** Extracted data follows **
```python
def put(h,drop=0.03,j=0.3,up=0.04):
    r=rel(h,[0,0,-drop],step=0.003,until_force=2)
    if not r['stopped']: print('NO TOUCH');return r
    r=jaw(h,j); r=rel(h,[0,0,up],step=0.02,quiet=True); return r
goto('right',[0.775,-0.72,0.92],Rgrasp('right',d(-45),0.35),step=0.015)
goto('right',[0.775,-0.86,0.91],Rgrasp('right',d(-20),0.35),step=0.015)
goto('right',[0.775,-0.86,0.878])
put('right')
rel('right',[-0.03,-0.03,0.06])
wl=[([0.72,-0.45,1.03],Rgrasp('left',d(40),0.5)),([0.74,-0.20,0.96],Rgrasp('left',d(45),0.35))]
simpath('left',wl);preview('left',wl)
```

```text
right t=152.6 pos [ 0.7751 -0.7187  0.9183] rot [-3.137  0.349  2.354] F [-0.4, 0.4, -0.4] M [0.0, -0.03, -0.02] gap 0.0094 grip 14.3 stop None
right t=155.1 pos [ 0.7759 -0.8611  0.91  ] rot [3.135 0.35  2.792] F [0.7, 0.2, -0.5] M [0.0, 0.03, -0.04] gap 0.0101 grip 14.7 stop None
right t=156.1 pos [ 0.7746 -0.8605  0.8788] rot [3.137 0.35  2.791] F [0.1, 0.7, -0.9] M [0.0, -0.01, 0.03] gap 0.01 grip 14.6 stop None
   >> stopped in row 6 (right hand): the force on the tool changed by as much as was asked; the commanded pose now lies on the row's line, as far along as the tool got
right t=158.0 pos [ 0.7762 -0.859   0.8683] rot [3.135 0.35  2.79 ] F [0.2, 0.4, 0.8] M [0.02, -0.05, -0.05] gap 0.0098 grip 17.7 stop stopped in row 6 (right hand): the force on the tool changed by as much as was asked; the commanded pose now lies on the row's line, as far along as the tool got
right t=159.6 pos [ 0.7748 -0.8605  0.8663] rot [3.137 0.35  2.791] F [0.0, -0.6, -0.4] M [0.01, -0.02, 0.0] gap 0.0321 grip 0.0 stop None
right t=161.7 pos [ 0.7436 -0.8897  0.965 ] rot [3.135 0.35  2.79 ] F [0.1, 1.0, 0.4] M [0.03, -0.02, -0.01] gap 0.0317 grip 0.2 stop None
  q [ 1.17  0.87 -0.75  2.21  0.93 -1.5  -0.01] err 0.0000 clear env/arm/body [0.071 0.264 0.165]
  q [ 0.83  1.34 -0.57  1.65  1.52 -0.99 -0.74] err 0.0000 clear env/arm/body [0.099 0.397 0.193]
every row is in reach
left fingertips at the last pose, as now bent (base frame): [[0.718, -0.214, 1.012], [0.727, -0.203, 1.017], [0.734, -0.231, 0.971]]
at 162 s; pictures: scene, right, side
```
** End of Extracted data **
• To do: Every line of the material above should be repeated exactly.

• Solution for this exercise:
```python
def put(h,drop=0.03,j=0.3,up=0.04):
    r=rel(h,[0,0,-drop],step=0.003,until_force=2)
    if not r['stopped']: print('NO TOUCH');return r
    r=jaw(h,j); r=rel(h,[0,0,up],step=0.02,quiet=True); return r
goto('right',[0.775,-0.72,0.92],Rgrasp('right',d(-45),0.35),step=0.015)
goto('right',[0.775,-0.86,0.91],Rgrasp('right',d(-20),0.35),step=0.015)
goto('right',[0.775,-0.86,0.878])
put('right')
rel('right',[-0.03,-0.03,0.06])
wl=[([0.72,-0.45,1.03],Rgrasp('left',d(40),0.5)),([0.74,-0.20,0.96],Rgrasp('left',d(45),0.35))]
simpath('left',wl);preview('left',wl)
```

```text
right t=152.6 pos [ 0.7751 -0.7187  0.9183] rot [-3.137  0.349  2.354] F [-0.4, 0.4, -0.4] M [0.0, -0.03, -0.02] gap 0.0094 grip 14.3 stop None
right t=155.1 pos [ 0.7759 -0.8611  0.91  ] rot [3.135 0.35  2.792] F [0.7, 0.2, -0.5] M [0.0, 0.03, -0.04] gap 0.0101 grip 14.7 stop None
right t=156.1 pos [ 0.7746 -0.8605  0.8788] rot [3.137 0.35  2.791] F [0.1, 0.7, -0.9] M [0.0, -0.01, 0.03] gap 0.01 grip 14.6 stop None
   >> stopped in row 6 (right hand): the force on the tool changed by as much as was asked; the commanded pose now lies on the row's line, as far along as the tool got
right t=158.0 pos [ 0.7762 -0.859   0.8683] rot [3.135 0.35  2.79 ] F [0.2, 0.4, 0.8] M [0.02, -0.05, -0.05] gap 0.0098 grip 17.7 stop stopped in row 6 (right hand): the force on the tool changed by as much as was asked; the commanded pose now lies on the row's line, as far along as the tool got
right t=159.6 pos [ 0.7748 -0.8605  0.8663] rot [3.137 0.35  2.791] F [0.0, -0.6, -0.4] M [0.01, -0.02, 0.0] gap 0.0321 grip 0.0 stop None
right t=161.7 pos [ 0.7436 -0.8897  0.965 ] rot [3.135 0.35  2.79 ] F [0.1, 1.0, 0.4] M [0.03, -0.02, -0.01] gap 0.0317 grip 0.2 stop None
  q [ 1.17  0.87 -0.75  2.21  0.93 -1.5  -0.01] err 0.0000 clear env/arm/body [0.071 0.264 0.165]
  q [ 0.83  1.34 -0.57  1.65  1.52 -0.99 -0.74] err 0.0000 clear env/arm/body [0.099 0.397 0.193]
every row is in reach
left fingertips at the last pose, as now bent (base frame): [[0.718, -0.214, 1.012], [0.727, -0.203, 1.017], [0.734, -0.231, 0.971]]
at 162 s; pictures: scene, right, side
```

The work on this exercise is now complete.